Entrevista:O Estado inteligente

sábado, agosto 16, 2008

RUY CASTRO Ser ou não ser

RIO DE JANEIRO - Ser ou não ser, como diriam Shakespeare, Alberto Ribeiro e José Maria de Abreu -eis a questão. João Donato declarou à Folha que não é da bossa nova, nunca foi da bossa nova e não agüenta mais ouvir falar de bossa nova. Mas, indiferentes aos seus protestos, as pessoas e instituições continuam a convidá-lo para eventos referentes aos 50 anos da bossa nova. E ele tem participado de tudo, no que faz muito bem.
Já não compete a Donato decidir se é ou não da bossa nova. A bossa nova decidiu que ele é. E que, sem ele, ela talvez não existisse, já que uma certa batida criada por ele ao acordeão (seu instrumento nos anos 50), depois transposta para o piano, teria sido uma importante inspiração para a batida de violão inventada por João Gilberto e que definiria o gênero. Se Donato não quer ser da bossa nova, ok. Mas a bossa nova quer ser de Donato.

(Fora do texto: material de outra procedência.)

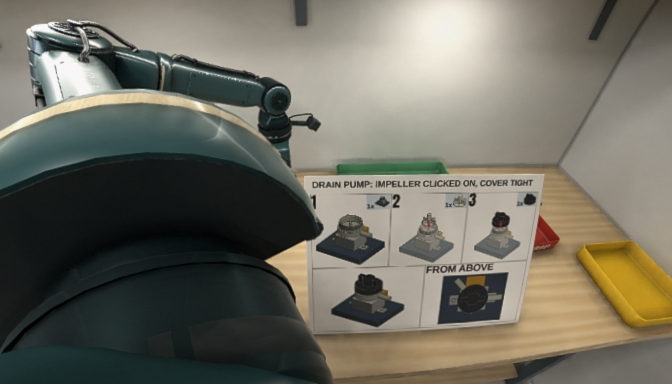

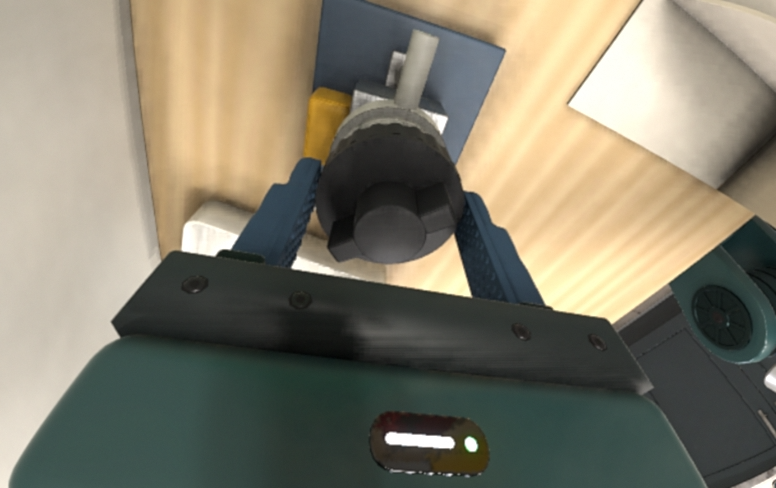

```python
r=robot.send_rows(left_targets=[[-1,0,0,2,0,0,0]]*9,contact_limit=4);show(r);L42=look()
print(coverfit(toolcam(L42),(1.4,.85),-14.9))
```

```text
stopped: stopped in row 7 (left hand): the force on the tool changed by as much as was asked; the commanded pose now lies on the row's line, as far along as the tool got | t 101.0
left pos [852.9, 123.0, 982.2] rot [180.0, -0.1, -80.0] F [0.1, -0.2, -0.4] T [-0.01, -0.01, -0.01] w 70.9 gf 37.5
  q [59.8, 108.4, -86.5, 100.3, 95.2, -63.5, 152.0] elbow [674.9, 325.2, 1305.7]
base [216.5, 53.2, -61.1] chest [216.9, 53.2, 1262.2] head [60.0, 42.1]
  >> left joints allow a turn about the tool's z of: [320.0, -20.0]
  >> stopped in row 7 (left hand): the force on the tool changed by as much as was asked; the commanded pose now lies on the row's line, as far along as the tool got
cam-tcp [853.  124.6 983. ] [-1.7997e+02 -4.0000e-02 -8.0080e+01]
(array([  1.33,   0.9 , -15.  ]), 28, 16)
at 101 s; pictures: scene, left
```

Diz ele que não agüenta mais falar de bossa nova. Os repórteres lhe telefonam todo dia para saber se ela nasceu mesmo no apartamento de Nara Leão, se foi o Stanislaw Ponte Preta quem inventou o nome etc. Eu também, por causa de alguns livros que escrevi a respeito, não chego para entrevistas, e as perguntas não variam muito. Mas que bom que isso esteja acontecendo -nos anos 70 e 80, um repórter que gostasse de bossa nova se arriscava a demissão por justa causa.

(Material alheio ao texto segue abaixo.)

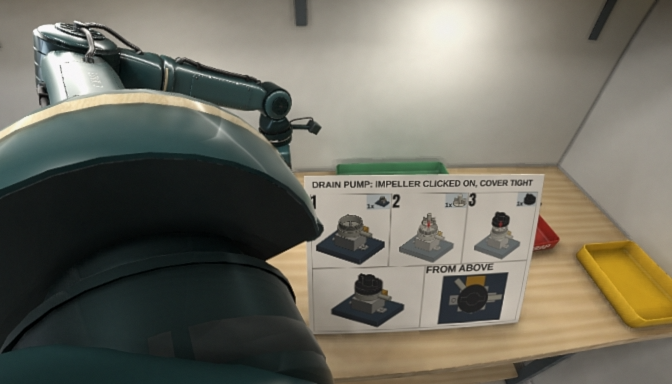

Donato tem ainda outro motivo para ser grato à bossa nova. Em 1959, precisou sair do Brasil para sobreviver. Seu piano era tão "avançado" que nenhuma boate lhe dava emprego. Pois ele passou 12 anos fora. Quando voltou, tudo tinha mudado. A bossa nova, já extinta, o tornara "compreensível". Graças a ela, ele podia de novo trabalhar aqui, fazendo a sua grande música -que as massas hoje entendem, adoram e insistem em chamar de bossa nova.